I must be missing something.
Thanks
|
And I might have added:
While fs/2 is the mirroring point in frequency, it need not have a sample
located there.
If the number of time samples is even, e.g. 64, then so is the number of
frequency samples out of a DFT.
If the number of frequency samples is 64, the frequency sampling interval is
fs/64.
64 samples covers the spectral range zero to fs-fs/64 and F(0)=F(fs) so
F(fs) need not be included because it would be redundant.

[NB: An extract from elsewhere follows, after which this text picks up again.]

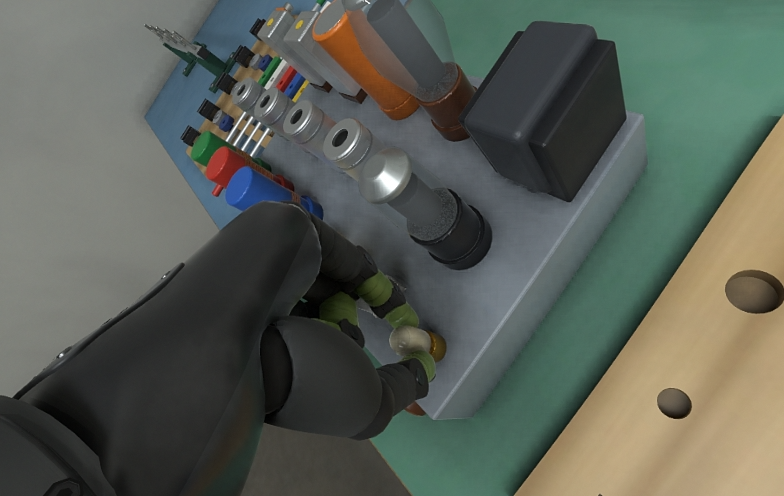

Note that the range 0 to fs is split into 64 intervals that are spanned by
65 samples if fs is included.
If it is in 64 intervals then fs/2 is in exactly 32 intervals which is
spanned by 33 samples if fs/2 is included. The remaining 31 samples run
from fs/2+fs/64 to fs-fs/64.
SO: If the number of samples is even, as is often the case for a DFT, then
there is a sample located at fs/2.
If the number of time samples is odd, e.g. 65, then so is the number of
frequency samples out of a DFT.
If the number of frequency samples is 65, the frequency sampling interfval
is fs/65.
65 samples covers the spectral range zero to fs-fs/65 and F(0)-F(fs) as
above.
Note that the range 0 to fs is split into 65 intervals that are spanned by
66 samples if fs is included.
If it is in 65 intervals, then fs/2 lies in the middle of the 33rd interval
and is not spanned by an integral number of samples.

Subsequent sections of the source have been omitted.